Tamás Kozák: Government price controls are not a solution to inflation
Market processes in retail are increasingly coming into the spotlight, especially due to state price controls and inflationary effects. According to Tamás Kozák, Secretary General of the National Trade Association, unilateral state intervention is not a sustainable solution. The expert explained using an analogy: “If state intervention only affects retailers, it is like trying to regulate a heating system by only adjusting the thermostat, while the boiler continues to operate at full power,” we learn from the interview by Pénzcentrum.
The role of retail in inflationary processes
The development of food prices is a complex economic phenomenon, which is not only influenced by retail chains. According to the latest data from the Central Statistical Office (KSH), inflation in January was around 5%, while the increase in food prices did not exceed the rate of price increases in other sectors. For example, services showed a price increase of 9% on an annual basis. Nevertheless, food prices receive special attention, as they account for 25-30% of household spending.

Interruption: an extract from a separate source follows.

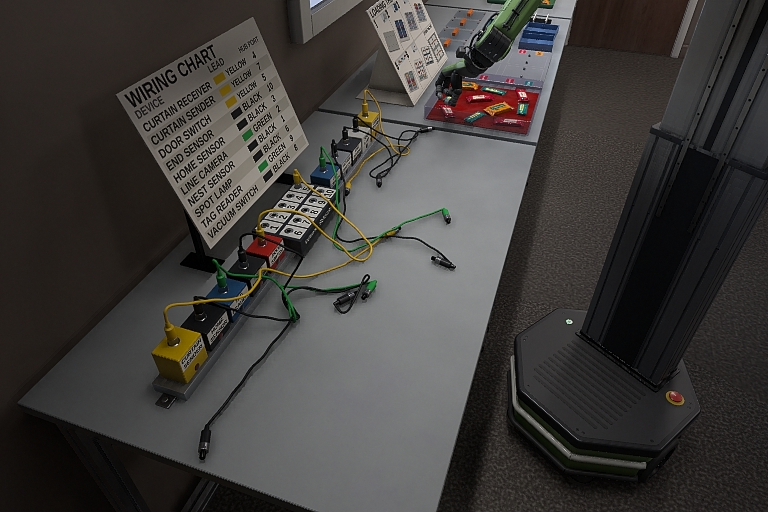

Although the government expects retail chains to reduce prices, experts say that market mechanisms already create a highly competitive environment. Stores take action on a daily basis to maintain customer loyalty, and both international and domestic chains take advantage of this strong competition.
The situation of smaller stores and the risks of state intervention
One of the biggest problems in retail is the competitive disadvantage of smaller stores. State price regulations primarily encourage large chains to operate more efficiently, while smaller stores do not have the opportunity to reduce costs or offer promotions on a scale similar to those of department store chains. In the long run, this threatens to drive smaller stores out of the market, as they cannot compete with larger players.
Supplier prices are also a significant factor in pricing. Many people wonder why retailers are not absorbing the cost increase, but a significant portion of food chains are losing money or producing declining results. In Hungarian food retail, around 5,000 businesses sell in 30,000 stores, while some supplier markets are much more concentrated, which limits retailers’ room for maneuver.